Alacahanlıların çok hazır cevap olduğunu anlatmış ve bir örnekde vermiş. Birgün Kangal ilçesine bir kaymakam atanır. Kaymakam beraberine jandarma komutanını da alarak, köyleri gezmeye çıkar. Alacahan`a geldiklerinde ne görsünler, bir vatandaş kucağında bir „eşşek sıpası“ ile yürümektedir. Kaymakam vatandaşa şaka yapmak ister. Komutan uyarır, alacahanlılar hazır cevaptır dikkatli konuş. Kaymakam, hemşerim kucağindaki yavrun ile nereye böyle demiş. Alacahanlı hiç altda kalırmı ve şöyle cevap verir:
„Sıpayı mektebe yazdırmaya gidiyorum, efendi, okusun da ya kaymakam, yada başçavuş olsun“ demiş“.

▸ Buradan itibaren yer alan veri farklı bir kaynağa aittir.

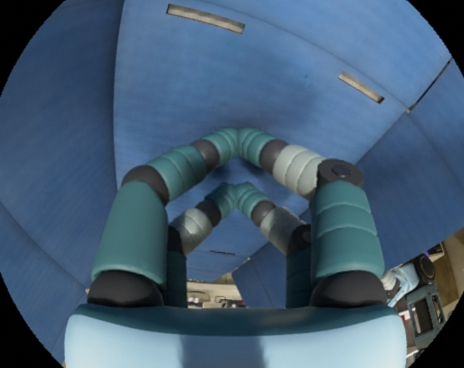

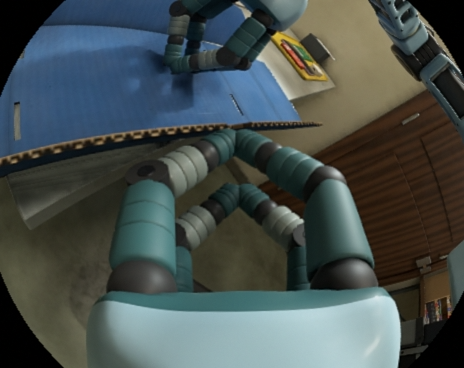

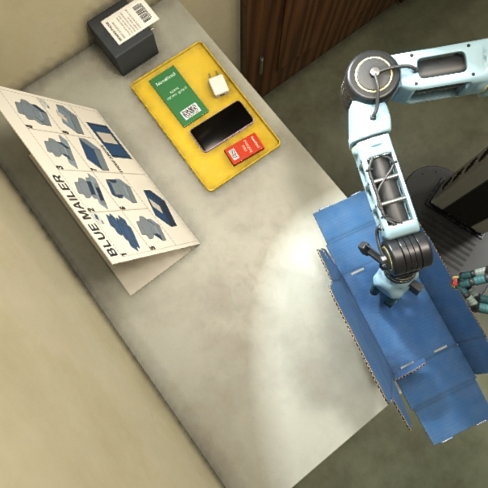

Değerli okurlarım, bugün sizlere kendi köyümden çıkan bir yazarın kitabından bazı alıntılar yaptım. Alacahanlı eskiden nasıl yaşıyordu, borç verirken senet isteniyormuydu, gelin cehizi nasıl yazılır veya cenazeler nasıl defnedilirdi, işte hepisini bu kitabda okuyacaksınız.
Aslında isteyerek yazmıyorum, sevgili İhsan kitabında banada bir bölüm ayırmış ve beni şöyle tarif etmiş: Oraya gidip“oralı“ olmayı başarms „öteki“ olmamış, buraya gelip „buralı“ olmayı buraya „yabancı“ kalmayarak ispatlamış.
Alacahan eski İpek Yolu, yani Sivas Malatya karayolu üzerinde Sivas`ın en eski kasabalarından birisidir. Adını tahminen 1150- 1180 seneleri arasında Selçuklular tarafından siyah beyaz taşlar ile inşa edilmış, etrafı surlarla çevrili Kervan Saray`dan almaktadır.
Sevgili İhsan`a Twitter @ihsanGENC58 veya Facebook ihsan.genc77 ulaşabilirsiniz.
Her yazılan kitab güzeldir, yeterki okumak için zaman ayıralım.